2 Eventually, a Notice of Assessment of Compensation was issued. The amount of compensation stated therein was 125% x $147,000 (maximum) = $183,750. The only issue before the Commissioner of Labour (“the Commissioner”) was the application of para 2 of the Third Schedule of the Workmen’s Compensation Act (Cap 354, 1998 Rev Ed).

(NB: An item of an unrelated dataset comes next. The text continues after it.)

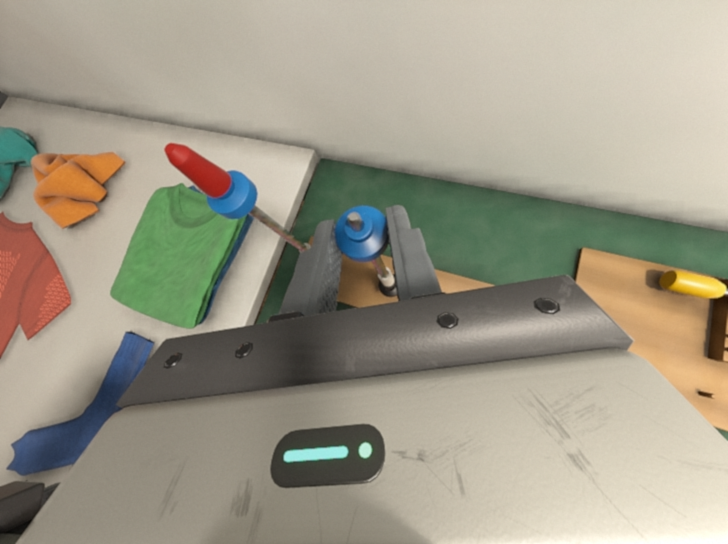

Paragraph 2 states:
2.?(1) Where permanent total incapacity results from the injury, the amount of compensation shall be a lump sum which shall be obtained by multiplying the monthly earnings of the workman by the appropriate factor in the second column of the following Table according to the age on the next birthday of the workman at the time of the accident as specified in the first column thereof:
[a table of various ages and corresponding multipliers is then set out]
(2) The compensation payable under this paragraph shall in no case be more than $147,000 or be less than $49,000.

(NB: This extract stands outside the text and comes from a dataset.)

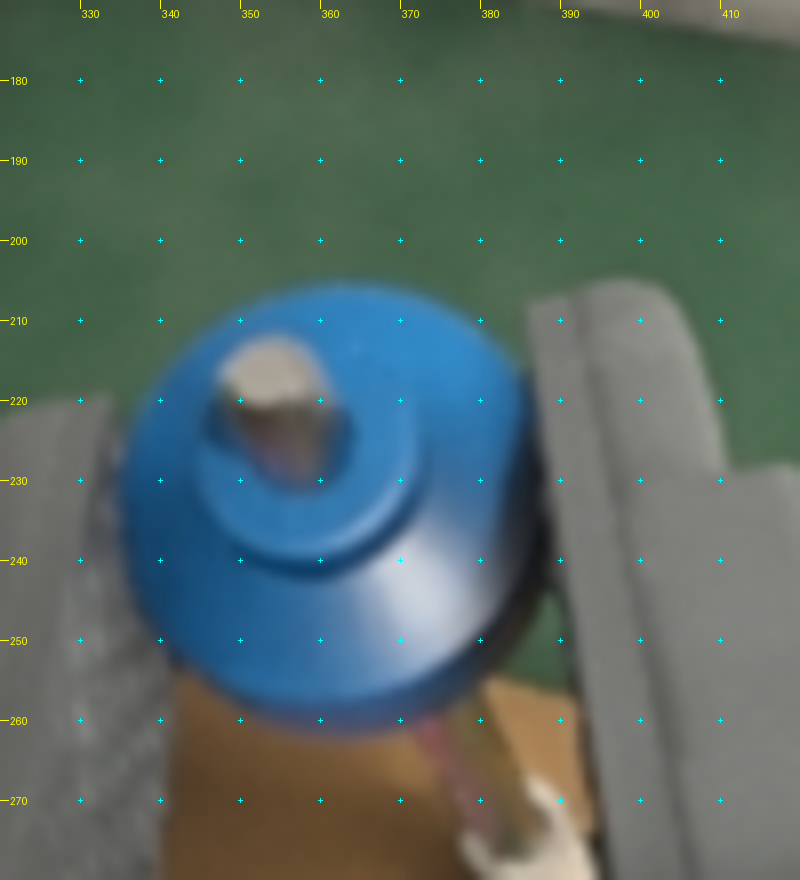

(3) Where the injured workman is unable to perform the essential actions of life without the constant attention of another person, additional compensation shall be paid amounting to one quarter of the amount which is otherwise payable under this paragraph.

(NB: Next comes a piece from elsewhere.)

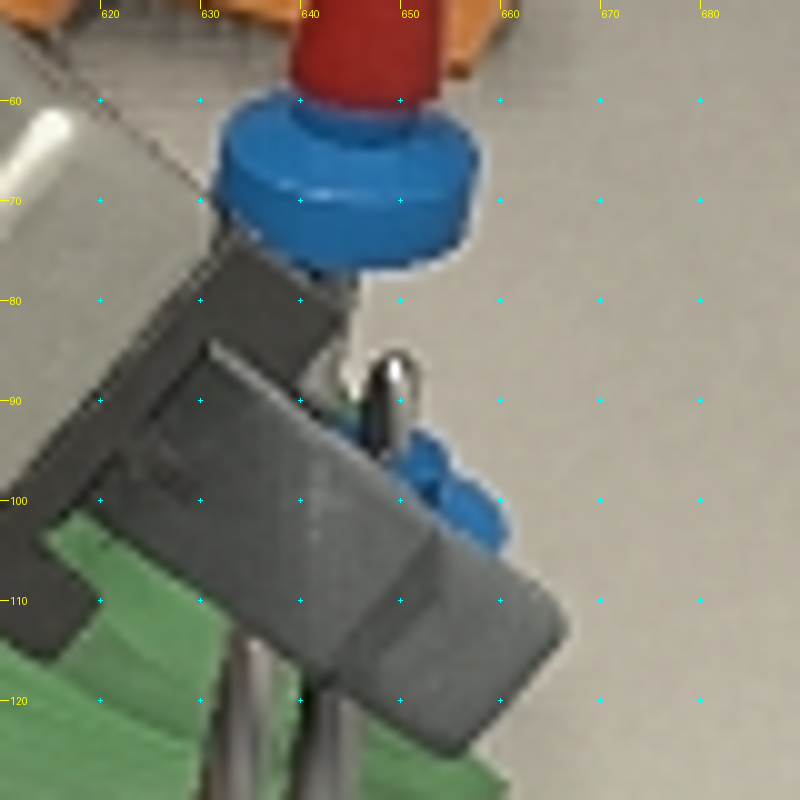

I will refer to the sub-paragraphs as “2(1)”, “2(2)” and “2(3)” respectively.
3 It was not disputed that SK needed the constant attention of another person. The dispute was whether the additional compensation of one-quarter of the amount which would otherwise be payable (“the one-quarter payment”) was subject to the maximum sum of $147,000 stated in 2(2) or was in addition to the $147,000. Submissions were made on behalf of SK and MC only.
4 The Commissioner decided that the one-quarter payment was in addition to the $147,000. MC then made the present application to the High Court to set aside or vary the decision of the Commissioner on the ground that only $147,000 was payable. After hearing submissions which, again, were made on behalf of MC and SK only, I dismissed MC’s application with costs. I set out my reasons below.
5 I would state at the outset that there is an inherent tension between 2(2) and 2(3). Is 2(2) subject to 2(3) or vice versa? Generally, each argument that either counsel raised on the interpretation of the provisions to support his contention could equally be applied to support the contention of the other side.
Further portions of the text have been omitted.